Monday 4 July 2011

Advice to PhD students #3: deadlines and time management

My third piece of advice: set your own deadlines, make sure you meet them, and manage your time.

When you embark upon a PhD, especially if you're doing one earlier rather than later in life, you may feel that the process is extremely open-ended compared to what you've previously encountered. In fact, depending on how demanding your supervisor is, you may even feel like you're not being told what to do at all. During your undergraduate and masters degrees, and in the workplace, you would have mostly been used to other people telling you when something has to be completed by, whether that involves handing in a piece of coursework or getting something shipped to a customer. The PhD process is very different.

At the most abstract level, the PhD process looks something like this if you're in the UK:

  1. Start PhD.
  2. Some amount of time passes between 2-n years.
  3. Hand in thesis.
Some informal discussion with people who have succeeded say that the process goes something like this instead (in an ideal world):

  1. Start PhD.
  2. Spend time reviewing the literature in your area of interest to see what has been done, and more importantly, what hasn't been done. Produce literature review chapter. (1 year)
  3. Decide on what your project will be, start planning out ideas, get them verified by supervisor, start initial experiments and data collection. (1 year)
  4. Finish experimenting, coding or theorising and start getting some results together. (1 year)
  5. Write up the thesis. (1 year)
  6. Hand in thesis.
My experience was a little different to this. Firstly, my literature review period took a lot less than 1 year, but this was mostly because I joined a project where there was a very clear portion of work to be done, so I didn't spend ages finding a niche in the market. Also, I wrote everything up as I went along (more on that in a later post) so that final "write up thesis" stage was more like "copy and paste a whole load of things together".

Still, deadlines 1 year apart are not that easy to get motivated about. You need to set yourself deadlines that are short-term enough so that you get fired up to meet them, but also have just enough work so that 1) you don't get bored and 2) you don't burn out quickly. It's a marathon rather than a sprint, after all. I found it best to work in weekly deadlines that ended the day before I met with my supervisor for our progress meeting. This way I was motivated to have something good to show which I could receive some praise for, and then the feedback from the meeting could drive next week's deadlines.

For example, in your first year when you start out, you might want to set yourself 3-5 papers to read a week, and your goal is to write a 500 word summary of each one, of which you talk through with your supervisor. You could continue this until you start to see where there is a gap in the market in which your own research could be done. This deadline is also nice because it's easy to chunk that work into daily portions as well, such as one paper and 500 word segment a day. If you're in your second year and deep into programming, then it might be worthwhile to dedicate four days a week to coding and debugging, and one day a week for writing up what you've been doing.

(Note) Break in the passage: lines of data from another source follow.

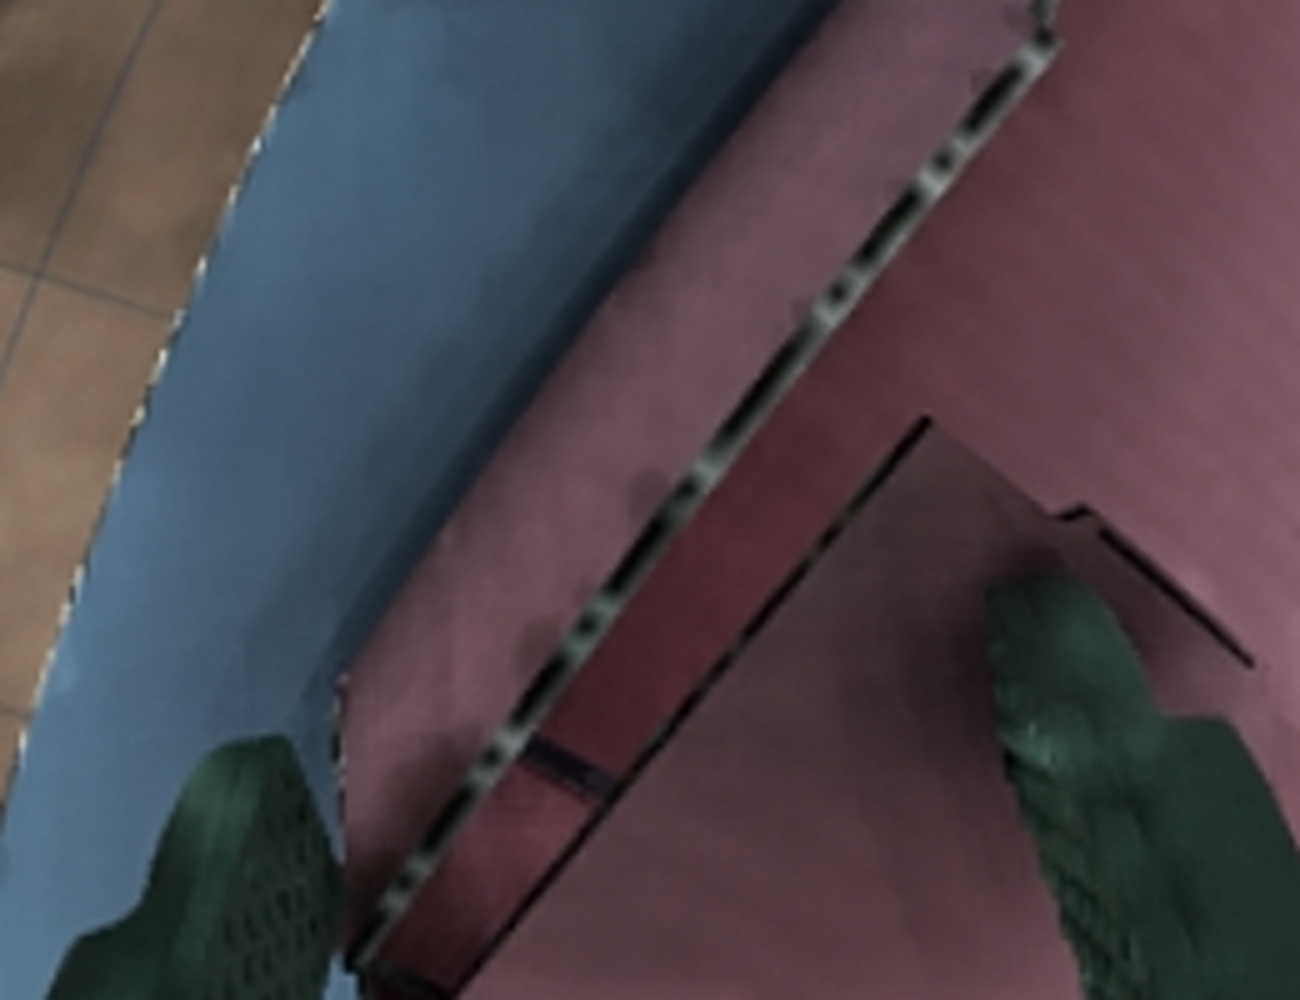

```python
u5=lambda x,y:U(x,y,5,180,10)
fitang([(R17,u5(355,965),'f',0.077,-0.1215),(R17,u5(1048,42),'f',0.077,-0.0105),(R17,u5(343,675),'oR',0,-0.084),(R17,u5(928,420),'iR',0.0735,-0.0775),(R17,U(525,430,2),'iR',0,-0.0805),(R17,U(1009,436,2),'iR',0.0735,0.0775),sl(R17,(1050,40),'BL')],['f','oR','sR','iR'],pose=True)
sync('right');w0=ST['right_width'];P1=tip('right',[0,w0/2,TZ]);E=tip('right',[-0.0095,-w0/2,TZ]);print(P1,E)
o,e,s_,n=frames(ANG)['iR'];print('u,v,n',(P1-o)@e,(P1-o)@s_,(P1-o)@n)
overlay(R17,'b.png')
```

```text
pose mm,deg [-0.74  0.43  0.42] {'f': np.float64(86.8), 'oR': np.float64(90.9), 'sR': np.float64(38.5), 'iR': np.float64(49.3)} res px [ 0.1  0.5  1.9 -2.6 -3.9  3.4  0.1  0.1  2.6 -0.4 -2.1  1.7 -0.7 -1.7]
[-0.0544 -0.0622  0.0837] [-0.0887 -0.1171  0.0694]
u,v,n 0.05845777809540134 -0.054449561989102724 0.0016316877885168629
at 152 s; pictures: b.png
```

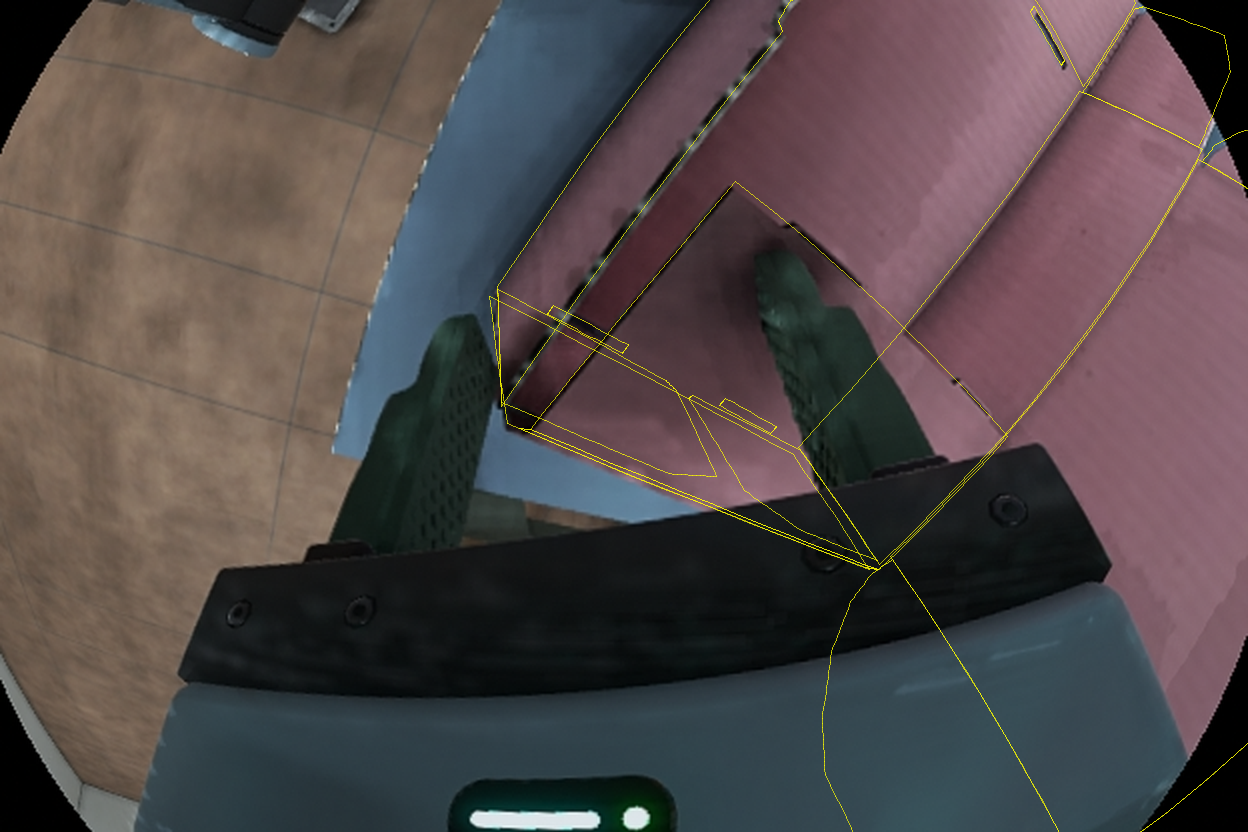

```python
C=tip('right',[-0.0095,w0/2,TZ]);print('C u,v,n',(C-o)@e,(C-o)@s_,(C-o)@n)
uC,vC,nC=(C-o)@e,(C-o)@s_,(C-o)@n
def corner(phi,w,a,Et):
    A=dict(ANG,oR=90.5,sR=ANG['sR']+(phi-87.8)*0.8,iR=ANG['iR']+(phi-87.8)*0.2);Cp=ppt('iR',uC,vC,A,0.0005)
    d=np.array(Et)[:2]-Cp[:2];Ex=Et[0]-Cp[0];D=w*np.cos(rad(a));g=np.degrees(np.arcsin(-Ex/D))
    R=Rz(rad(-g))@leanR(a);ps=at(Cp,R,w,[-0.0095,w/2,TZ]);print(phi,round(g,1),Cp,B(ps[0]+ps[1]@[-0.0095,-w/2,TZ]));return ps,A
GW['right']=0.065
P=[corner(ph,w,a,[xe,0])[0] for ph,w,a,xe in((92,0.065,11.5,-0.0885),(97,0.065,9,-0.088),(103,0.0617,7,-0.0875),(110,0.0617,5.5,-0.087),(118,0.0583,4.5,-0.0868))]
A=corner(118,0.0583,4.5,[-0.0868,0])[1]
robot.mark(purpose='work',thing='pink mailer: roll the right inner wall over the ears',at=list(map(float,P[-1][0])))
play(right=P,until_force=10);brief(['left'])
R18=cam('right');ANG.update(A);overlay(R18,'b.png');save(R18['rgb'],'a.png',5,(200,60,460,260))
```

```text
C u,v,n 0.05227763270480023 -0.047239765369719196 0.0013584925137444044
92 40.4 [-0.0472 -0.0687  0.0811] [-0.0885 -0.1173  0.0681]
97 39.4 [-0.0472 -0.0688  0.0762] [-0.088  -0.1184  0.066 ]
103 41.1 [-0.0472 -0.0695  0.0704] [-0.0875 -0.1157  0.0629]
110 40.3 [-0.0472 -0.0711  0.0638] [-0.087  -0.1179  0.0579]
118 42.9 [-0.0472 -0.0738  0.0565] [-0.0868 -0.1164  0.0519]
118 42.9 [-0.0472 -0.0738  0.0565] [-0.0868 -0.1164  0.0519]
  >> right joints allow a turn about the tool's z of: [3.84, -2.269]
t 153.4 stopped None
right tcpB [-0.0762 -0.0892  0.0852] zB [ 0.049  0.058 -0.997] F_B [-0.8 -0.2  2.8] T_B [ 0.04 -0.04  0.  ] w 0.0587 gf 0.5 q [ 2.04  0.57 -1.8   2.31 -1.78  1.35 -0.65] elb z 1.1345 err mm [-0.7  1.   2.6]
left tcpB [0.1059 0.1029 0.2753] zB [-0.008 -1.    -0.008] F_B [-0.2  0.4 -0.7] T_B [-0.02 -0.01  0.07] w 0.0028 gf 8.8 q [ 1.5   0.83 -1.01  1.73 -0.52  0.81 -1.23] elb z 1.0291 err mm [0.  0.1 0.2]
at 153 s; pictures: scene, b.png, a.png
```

The most important thing is making your deadlines matter. I touched upon one way of doing this in the previous post, and that is using your supervisor. At every meeting you have, give your supervisor the list of deadlines that you want to have completed by next time, and ask them to hold you to these. Then, you're letting them down as well as yourself if you don't get them done. I used to print all of mine out once a week and stick them on the wall above my desk. This way everyone else in the lab could see them as well as myself, and it was also very satisfying scribbling things out in red pen when I'd got one of them done. Another great way of making deadlines matter is finding out when the relevant conferences and workshops are in your field, and then planning your work around these, trying your best to get something done and written up for submission. Even if papers get rejected, you'll get great feedback from the research leaders in your area of which you can then incorporate into your own work. I'll talk about this more next time.

Research is irritating in that you often have a lot of different things going on at once: programming to do, bugs to fix, papers to write, papers to read and so on. I experimented with lots of different ways of keeping a todo list, and the one I found the most successful was the one that Randy Pausch talked about, which is from Steven R Covey's 7 Habits of Highly Effective People.


The entire video is long and touches on many other things, but it's well worth watching. If you don't have time to watch it (but you should watch it), then you organise the things you have on your todo list into four sections. This is what Randy talks about at 20:54.
  1. Important things due soon.
  2. Important things not due soon.
  3. Unimportant things due soon.
  4. Unimportant things not due soon.
At a given time, you keep working on 1) the important things due soon. Now, the key point is this: once you've finished with 1), where do you go? A lot of people say that the next thing to work on is the unimportant things due soon. However, that's wrong. Once you've done all of your important things due soon, you do the important things not due soon. Hopefully, all of the unimportant things just get ignored, and just drop off into the bottomless pit where they don't bother you ever again. You buy back time by spending less time doing unimportant things, and more time doing the important things sooner. This works for me really well.

What are you going to achieve this year in your PhD? What do you need to do each quarter to get this done? What does this quarter need done each month? Each week? Each day? Break up your tasks, get them written down in order of importance, tell other people about them, make yourself accountable and then get stuff done. Have fun crossing off the things that aren't important as time goes on. It's a great feeling. 

How are you managing your time right now?